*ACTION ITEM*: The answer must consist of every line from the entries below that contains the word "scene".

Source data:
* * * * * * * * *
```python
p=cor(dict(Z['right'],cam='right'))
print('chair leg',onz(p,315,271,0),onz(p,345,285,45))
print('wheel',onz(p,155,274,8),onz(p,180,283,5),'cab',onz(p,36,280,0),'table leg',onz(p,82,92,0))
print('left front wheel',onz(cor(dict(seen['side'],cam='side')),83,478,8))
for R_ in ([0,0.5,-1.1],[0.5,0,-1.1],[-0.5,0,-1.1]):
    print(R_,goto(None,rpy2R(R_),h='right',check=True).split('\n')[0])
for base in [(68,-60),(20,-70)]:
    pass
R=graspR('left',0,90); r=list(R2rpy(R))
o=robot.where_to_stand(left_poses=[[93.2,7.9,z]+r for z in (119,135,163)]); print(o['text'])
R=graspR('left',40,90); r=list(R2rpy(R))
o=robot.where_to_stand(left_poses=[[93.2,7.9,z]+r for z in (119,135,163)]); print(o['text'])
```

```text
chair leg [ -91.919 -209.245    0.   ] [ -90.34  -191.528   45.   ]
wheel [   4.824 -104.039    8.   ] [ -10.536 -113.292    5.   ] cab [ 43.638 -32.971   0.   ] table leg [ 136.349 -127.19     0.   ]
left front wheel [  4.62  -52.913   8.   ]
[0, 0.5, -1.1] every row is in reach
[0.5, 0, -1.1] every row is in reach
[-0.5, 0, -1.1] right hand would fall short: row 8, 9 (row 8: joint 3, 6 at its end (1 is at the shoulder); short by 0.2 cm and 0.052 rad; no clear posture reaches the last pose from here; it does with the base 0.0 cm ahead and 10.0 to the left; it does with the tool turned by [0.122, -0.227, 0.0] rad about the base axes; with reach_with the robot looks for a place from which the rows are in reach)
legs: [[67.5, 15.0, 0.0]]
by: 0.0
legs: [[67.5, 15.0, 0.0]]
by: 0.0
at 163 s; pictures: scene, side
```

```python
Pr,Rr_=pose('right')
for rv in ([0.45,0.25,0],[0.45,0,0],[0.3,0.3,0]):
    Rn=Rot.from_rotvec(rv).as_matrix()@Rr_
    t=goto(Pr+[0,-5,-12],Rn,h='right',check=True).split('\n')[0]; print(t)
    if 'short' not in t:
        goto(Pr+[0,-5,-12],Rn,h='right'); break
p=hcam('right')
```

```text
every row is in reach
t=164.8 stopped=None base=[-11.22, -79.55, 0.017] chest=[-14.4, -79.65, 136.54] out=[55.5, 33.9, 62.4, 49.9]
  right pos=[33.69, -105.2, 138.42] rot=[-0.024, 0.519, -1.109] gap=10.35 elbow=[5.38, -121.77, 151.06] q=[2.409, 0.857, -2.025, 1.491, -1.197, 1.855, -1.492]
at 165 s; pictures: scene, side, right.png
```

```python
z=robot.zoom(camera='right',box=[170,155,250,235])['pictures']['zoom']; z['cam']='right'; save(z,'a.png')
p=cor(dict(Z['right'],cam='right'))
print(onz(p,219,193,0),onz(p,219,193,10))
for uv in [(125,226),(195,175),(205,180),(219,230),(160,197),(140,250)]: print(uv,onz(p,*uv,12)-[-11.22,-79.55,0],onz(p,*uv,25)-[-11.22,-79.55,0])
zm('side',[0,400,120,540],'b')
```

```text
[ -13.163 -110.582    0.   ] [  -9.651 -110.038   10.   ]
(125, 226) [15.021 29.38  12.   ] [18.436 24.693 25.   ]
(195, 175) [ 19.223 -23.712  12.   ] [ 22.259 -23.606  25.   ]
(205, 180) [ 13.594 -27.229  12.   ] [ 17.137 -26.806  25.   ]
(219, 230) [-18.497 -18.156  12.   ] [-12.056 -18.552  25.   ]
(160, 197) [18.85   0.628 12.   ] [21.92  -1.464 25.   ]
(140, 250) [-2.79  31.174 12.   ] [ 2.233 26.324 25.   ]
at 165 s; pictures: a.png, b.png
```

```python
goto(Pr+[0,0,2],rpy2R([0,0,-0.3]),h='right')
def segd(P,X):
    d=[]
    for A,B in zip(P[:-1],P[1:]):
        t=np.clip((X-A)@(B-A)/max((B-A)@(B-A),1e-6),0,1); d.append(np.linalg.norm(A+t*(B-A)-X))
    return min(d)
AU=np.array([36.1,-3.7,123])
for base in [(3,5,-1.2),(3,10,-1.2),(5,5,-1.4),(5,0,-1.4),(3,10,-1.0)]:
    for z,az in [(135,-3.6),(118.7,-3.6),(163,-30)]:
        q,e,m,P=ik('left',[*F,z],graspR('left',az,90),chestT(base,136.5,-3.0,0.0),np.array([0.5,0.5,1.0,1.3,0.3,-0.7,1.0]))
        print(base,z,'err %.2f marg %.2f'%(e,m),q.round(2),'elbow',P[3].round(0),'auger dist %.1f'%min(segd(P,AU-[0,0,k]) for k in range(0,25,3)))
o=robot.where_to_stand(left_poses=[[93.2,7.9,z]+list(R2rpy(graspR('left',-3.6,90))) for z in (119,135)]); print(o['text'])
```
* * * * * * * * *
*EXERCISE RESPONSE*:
at 163 s; pictures: scene, side
at 165 s; pictures: scene, side, right.png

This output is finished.